Tuesday, July 25, 2017

Narrowing the Skills Gap For American Businesses

American jobs are partially filled by domestic hands as employers increasingly rely on immigrant labor and foreign operations to patch shortfalls and maintain  profit margins. The skills gap at U.S. businesses may become a hefty problem if not tackled prudently. Experts predict that by 2018 there will be an expected 46.8 million open jobs with 30 million of these jobs requiring post secondary education. The problem has become so pervasive there is a projected 3 million person deficit whereby 60% of employees won't have the necessary skills to function fully in those positions (Achieve, 2012).

Not having the proper skills limits the capacity of U.S. businesses to keep up with production and technological advancement. Markets that have excess capital of labor are more appealing for investment and growth. Importing these skills can help fill this gap but doesn't solve the problem developing homegrown skills through more robust higher education and training programs.

A study of available literature argues that three things must happen to improve the skills issue  (Elkins, Bell & Hartgrove, 2016):

-Easy access to education and training.

-Investments in science and technology.

-Spur investments in American industries.

A larger group of students must reach into the halls of higher education and this will be difficult under our current system.
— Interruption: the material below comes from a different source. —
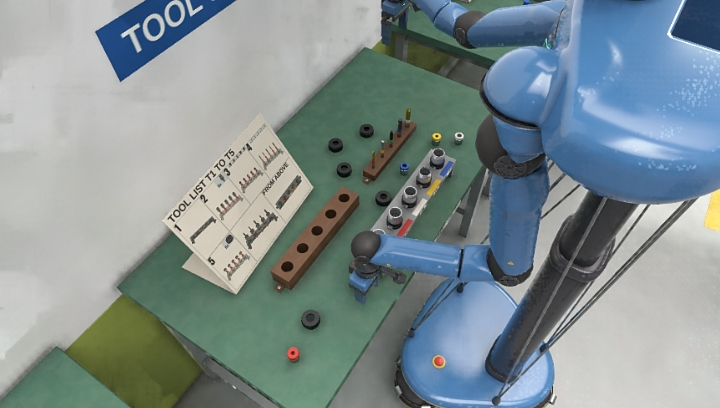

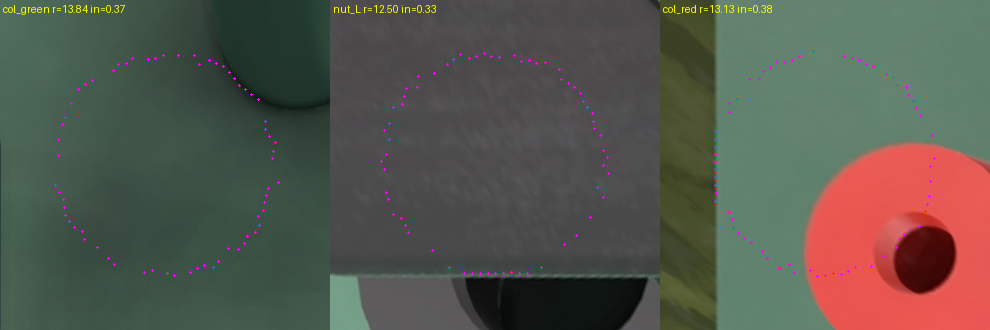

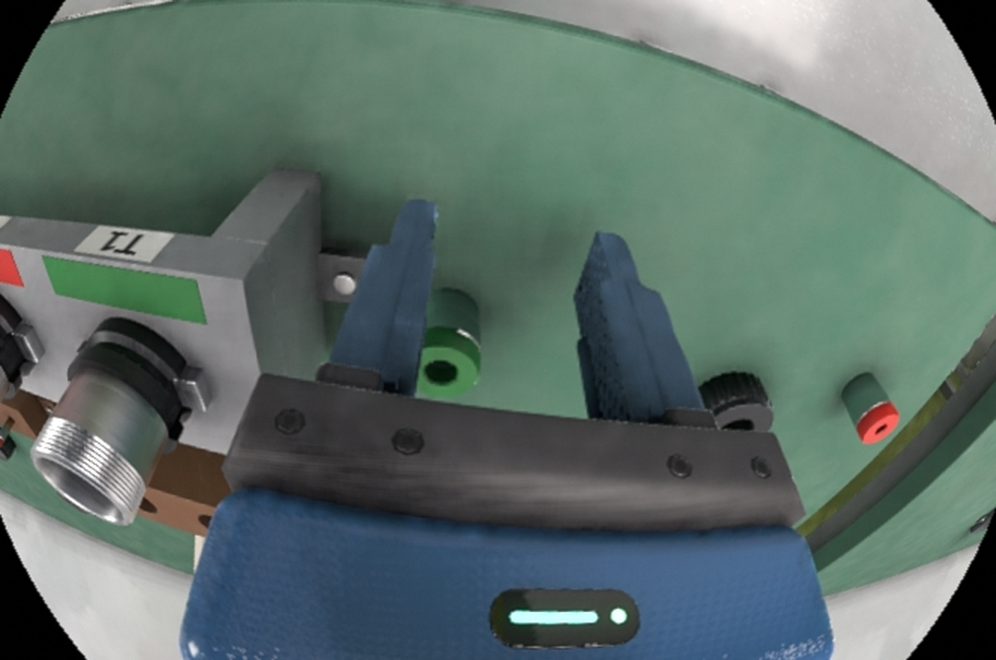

Online education and certificates will help keep working professionals in the labor market as new skills are developed. Students without the capital to stay in dorms or enter elitist schools can find affordable education opportunities that make a dent in this gap.

Further investments in science and technology requires a solid commitment to creating a business environment through thoughtful legislation and tax reform as well as better partnerships between universities and industry. As intellectual capital grows the opportunities for new start-ups and industry cluster development also rises.

Broad investments into national growth are based on the international competitiveness of our cities and hubs.  Large fund money comes through long-term stability of the market and the projected value of companies within a larger network of competitive companies that indicate the market will need those products and services in the future. Macro-economic solutions to cluster functioning encourages attraction of profit seeking ventures.

The development of the labor force relies heavily on national policies. Industry and labor grow together and separating them is acceptance of a limited perspective. Workforce development is only possible when jobs are available and jobs are only available when companies invest in markets with educated employees willing to meet the challenges of modern society. They must rise together in a way that leap frog over each other. Filling serious educational gaps moves beyond political arguments and into the actual activities that raise brighter minds for better tomorrows.

Achieve, Inc. (2012, September). The future of the U.S. workforce: Middle skills jobs and the growing impor- tance of postsecondary education, 1(28). Retrieved from: http://www.achieve.org/files/MiddleSkillsJobs.pdf \

Elkins, S. et. al. (2016). Industry cluster pathways: a focused approach to regional workforce development. SAM Advanced Management Journal, 81 (1).